The total energy is\[ E=\frac{1}{2}m\dot{r}^{2}+U_{effective}\] The escape velocity is when \(U_{effective}=0\) , therefore\[ 0=-U+\frac{l^{2}}{2mr^{2}}\] But angular momentum \(l=mrv\) and \(U=\frac{GM_{e}m}{r}\), hence the above becomes\begin{align} 0 & =-\frac{GM_{e}m}{r}+\frac{m^{2}r^{2}v^{2}}{2mr^{2}}\nonumber \\ & =-\frac{GM_{e}m}{r}+\frac{mv^{2}}{2}\nonumber \\ & =-\frac{GM_{e}}{r}+\frac{v^{2}}{2} \tag{1} \end{align}

Now we are given that the satellite was at \(r=200+6378=6578\) km (this is \(r_{p}\) for the new orbit as well).

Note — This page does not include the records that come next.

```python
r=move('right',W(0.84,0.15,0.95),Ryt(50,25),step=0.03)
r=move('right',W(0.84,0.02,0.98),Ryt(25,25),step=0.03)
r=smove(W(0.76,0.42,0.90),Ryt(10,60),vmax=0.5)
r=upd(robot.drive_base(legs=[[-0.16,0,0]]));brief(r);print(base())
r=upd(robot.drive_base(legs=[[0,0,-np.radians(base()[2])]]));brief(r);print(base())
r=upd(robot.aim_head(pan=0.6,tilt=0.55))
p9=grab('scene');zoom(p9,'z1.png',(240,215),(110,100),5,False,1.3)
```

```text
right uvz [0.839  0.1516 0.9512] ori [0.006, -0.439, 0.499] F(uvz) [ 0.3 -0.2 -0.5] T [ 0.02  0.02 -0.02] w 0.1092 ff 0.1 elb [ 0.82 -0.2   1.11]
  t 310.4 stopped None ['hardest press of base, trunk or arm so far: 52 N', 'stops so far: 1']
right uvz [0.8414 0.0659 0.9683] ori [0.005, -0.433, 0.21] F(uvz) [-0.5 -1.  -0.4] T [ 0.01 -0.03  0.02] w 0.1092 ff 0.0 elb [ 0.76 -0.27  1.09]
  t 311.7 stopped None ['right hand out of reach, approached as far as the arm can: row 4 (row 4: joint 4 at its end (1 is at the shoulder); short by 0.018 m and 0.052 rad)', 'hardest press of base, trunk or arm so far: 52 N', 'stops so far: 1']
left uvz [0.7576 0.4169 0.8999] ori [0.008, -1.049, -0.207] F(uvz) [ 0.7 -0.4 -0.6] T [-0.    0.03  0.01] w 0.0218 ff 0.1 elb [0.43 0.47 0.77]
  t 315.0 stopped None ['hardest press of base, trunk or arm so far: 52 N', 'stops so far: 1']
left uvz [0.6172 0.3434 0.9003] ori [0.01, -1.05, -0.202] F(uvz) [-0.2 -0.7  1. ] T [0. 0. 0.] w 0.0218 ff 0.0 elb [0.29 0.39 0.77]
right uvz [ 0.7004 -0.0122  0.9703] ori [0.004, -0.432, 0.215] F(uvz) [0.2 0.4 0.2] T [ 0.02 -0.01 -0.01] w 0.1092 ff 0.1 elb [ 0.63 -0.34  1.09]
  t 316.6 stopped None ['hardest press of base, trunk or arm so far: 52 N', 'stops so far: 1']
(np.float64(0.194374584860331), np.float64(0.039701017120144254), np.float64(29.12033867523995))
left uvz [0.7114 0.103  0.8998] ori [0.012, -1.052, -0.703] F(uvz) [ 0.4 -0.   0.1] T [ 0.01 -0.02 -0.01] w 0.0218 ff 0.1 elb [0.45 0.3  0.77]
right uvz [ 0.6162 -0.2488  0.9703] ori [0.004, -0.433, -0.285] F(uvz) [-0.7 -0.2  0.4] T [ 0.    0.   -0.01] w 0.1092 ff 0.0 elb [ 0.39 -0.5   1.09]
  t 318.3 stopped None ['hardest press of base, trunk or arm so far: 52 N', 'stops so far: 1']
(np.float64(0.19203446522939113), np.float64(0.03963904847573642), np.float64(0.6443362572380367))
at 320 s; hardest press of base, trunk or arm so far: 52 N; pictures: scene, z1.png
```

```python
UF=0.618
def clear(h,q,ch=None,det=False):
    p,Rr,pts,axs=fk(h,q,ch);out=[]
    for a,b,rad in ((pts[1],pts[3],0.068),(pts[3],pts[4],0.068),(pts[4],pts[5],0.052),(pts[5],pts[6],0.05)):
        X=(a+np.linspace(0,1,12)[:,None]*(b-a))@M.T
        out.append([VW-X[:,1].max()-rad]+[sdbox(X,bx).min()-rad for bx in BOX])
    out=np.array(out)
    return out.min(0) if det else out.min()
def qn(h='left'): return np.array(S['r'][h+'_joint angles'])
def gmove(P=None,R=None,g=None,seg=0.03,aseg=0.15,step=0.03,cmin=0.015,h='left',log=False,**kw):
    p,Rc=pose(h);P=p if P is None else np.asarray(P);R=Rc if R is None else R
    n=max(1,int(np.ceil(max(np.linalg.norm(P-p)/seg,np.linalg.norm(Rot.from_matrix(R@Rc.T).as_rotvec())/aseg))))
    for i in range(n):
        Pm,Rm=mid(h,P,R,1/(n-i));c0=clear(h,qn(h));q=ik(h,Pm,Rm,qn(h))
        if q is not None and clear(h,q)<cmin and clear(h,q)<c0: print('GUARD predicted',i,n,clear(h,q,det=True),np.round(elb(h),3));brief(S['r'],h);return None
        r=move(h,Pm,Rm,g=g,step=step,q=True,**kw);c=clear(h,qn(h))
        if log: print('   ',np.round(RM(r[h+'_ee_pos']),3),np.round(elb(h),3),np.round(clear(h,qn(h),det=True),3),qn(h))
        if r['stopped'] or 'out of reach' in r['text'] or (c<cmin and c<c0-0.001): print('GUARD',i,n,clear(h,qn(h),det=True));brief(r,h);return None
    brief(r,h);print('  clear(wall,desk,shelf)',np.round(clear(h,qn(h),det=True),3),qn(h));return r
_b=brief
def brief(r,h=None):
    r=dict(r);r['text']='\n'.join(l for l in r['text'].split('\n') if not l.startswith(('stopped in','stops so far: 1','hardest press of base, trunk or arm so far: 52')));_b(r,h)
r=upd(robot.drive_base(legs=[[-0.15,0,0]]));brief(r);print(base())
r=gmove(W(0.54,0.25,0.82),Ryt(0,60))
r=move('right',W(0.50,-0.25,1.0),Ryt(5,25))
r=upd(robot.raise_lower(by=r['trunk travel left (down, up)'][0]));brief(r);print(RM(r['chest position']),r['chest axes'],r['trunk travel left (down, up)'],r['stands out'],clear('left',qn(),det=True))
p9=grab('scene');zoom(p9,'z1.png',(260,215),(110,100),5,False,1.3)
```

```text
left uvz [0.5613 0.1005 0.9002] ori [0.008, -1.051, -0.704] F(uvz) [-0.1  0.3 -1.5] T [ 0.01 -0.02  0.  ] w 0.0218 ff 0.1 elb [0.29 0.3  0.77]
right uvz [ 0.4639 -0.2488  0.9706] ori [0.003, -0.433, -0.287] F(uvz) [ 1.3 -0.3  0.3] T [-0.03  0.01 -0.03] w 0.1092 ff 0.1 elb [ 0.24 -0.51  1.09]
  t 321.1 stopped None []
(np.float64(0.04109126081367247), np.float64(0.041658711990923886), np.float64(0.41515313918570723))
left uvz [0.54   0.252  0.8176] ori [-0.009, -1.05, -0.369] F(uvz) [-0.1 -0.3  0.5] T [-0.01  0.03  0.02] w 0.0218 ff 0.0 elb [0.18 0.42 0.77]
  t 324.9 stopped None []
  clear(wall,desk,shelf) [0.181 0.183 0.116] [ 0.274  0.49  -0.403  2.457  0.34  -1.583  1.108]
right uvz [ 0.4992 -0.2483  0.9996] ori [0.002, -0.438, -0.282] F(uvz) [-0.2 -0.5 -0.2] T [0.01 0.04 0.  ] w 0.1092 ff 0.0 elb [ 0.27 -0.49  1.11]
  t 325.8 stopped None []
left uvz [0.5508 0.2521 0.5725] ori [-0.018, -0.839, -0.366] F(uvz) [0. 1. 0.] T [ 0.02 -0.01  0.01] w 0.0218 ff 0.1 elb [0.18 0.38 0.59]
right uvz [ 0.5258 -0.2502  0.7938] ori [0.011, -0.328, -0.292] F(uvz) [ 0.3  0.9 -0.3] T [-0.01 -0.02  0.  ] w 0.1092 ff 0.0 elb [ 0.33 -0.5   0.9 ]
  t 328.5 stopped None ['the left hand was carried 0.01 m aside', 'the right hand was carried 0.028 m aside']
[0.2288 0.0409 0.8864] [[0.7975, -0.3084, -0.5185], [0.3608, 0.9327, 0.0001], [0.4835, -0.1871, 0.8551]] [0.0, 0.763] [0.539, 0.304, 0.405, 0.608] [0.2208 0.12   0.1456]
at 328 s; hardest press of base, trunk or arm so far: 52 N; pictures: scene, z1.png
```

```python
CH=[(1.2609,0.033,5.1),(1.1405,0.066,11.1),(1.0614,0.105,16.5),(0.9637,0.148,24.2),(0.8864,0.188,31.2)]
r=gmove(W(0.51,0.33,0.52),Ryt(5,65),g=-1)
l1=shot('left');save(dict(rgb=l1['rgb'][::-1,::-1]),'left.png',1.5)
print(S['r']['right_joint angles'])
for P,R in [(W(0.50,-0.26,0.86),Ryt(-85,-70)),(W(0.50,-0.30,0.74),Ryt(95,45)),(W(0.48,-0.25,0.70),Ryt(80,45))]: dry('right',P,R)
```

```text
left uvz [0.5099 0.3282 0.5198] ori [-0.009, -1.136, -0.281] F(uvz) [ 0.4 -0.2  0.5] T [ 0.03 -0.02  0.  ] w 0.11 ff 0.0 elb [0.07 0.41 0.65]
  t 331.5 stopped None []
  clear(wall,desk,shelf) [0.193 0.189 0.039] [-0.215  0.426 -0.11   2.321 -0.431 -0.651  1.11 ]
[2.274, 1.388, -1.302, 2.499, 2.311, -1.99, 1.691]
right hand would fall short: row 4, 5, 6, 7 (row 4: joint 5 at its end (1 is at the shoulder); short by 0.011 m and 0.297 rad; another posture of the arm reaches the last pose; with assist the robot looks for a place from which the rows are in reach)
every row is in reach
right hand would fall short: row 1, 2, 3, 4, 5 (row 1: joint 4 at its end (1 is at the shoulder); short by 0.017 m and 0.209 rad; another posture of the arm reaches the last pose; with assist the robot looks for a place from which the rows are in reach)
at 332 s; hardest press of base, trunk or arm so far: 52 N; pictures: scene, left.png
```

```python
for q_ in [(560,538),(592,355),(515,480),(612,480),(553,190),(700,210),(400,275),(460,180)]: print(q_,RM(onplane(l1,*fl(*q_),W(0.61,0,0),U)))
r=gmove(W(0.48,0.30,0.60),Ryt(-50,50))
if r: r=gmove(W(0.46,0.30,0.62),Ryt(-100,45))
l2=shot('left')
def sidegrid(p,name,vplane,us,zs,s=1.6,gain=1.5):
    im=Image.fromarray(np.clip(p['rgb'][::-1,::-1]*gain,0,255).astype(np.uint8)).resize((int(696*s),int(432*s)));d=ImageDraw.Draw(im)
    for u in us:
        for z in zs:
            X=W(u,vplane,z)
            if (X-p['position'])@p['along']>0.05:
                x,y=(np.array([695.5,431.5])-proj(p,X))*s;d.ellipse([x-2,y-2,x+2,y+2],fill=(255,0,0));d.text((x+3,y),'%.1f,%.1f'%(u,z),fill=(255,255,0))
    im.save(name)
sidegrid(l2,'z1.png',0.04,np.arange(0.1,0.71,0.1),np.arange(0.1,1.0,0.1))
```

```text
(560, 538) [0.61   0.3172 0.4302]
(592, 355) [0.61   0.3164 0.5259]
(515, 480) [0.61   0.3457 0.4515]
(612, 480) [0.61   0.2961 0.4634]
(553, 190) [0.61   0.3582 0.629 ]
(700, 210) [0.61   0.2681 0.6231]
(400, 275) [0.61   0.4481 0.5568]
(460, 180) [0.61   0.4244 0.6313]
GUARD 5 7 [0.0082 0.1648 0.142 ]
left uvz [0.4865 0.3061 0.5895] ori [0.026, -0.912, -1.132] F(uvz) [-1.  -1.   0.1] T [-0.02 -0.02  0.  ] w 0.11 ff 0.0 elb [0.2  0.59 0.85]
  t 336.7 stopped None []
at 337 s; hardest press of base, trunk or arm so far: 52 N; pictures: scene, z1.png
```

Using \(GM_{e}=398600\) km\(^{3}/s^{2}\) from tables then we solve now for \(v\) in (1), which will be the new velocity. Hence\begin{align*} 0 & =-\frac{398600}{6578}+\frac{v^{2}}{2}\\ v & =11.009\text{ km/sec} \end{align*}

Before this, the spacecraft was in circular orbit. So its speed was \begin{align*} v_{c} & =\sqrt{\frac{\alpha }{m}\frac{1}{r}}\\ & =\sqrt{\frac{398600}{6578}}\\ & =7.784\text{ km/sec } \end{align*}

The difference is the minimum speed kick needed, which is\[ 11.009-7.784=3.225\text{ km/sec}\] This orbit is parabolic since \(U_{effective}=0\) as seen on the \(U_{effective}\) vs. \(r\) graph. parabolic is the first orbit beyond elliptic that do not contain turn points. The next orbit is hyperbolic.

4.6.3 Problem 3

   4.6.3.1 Part (1)
   4.6.3.2 Part (2)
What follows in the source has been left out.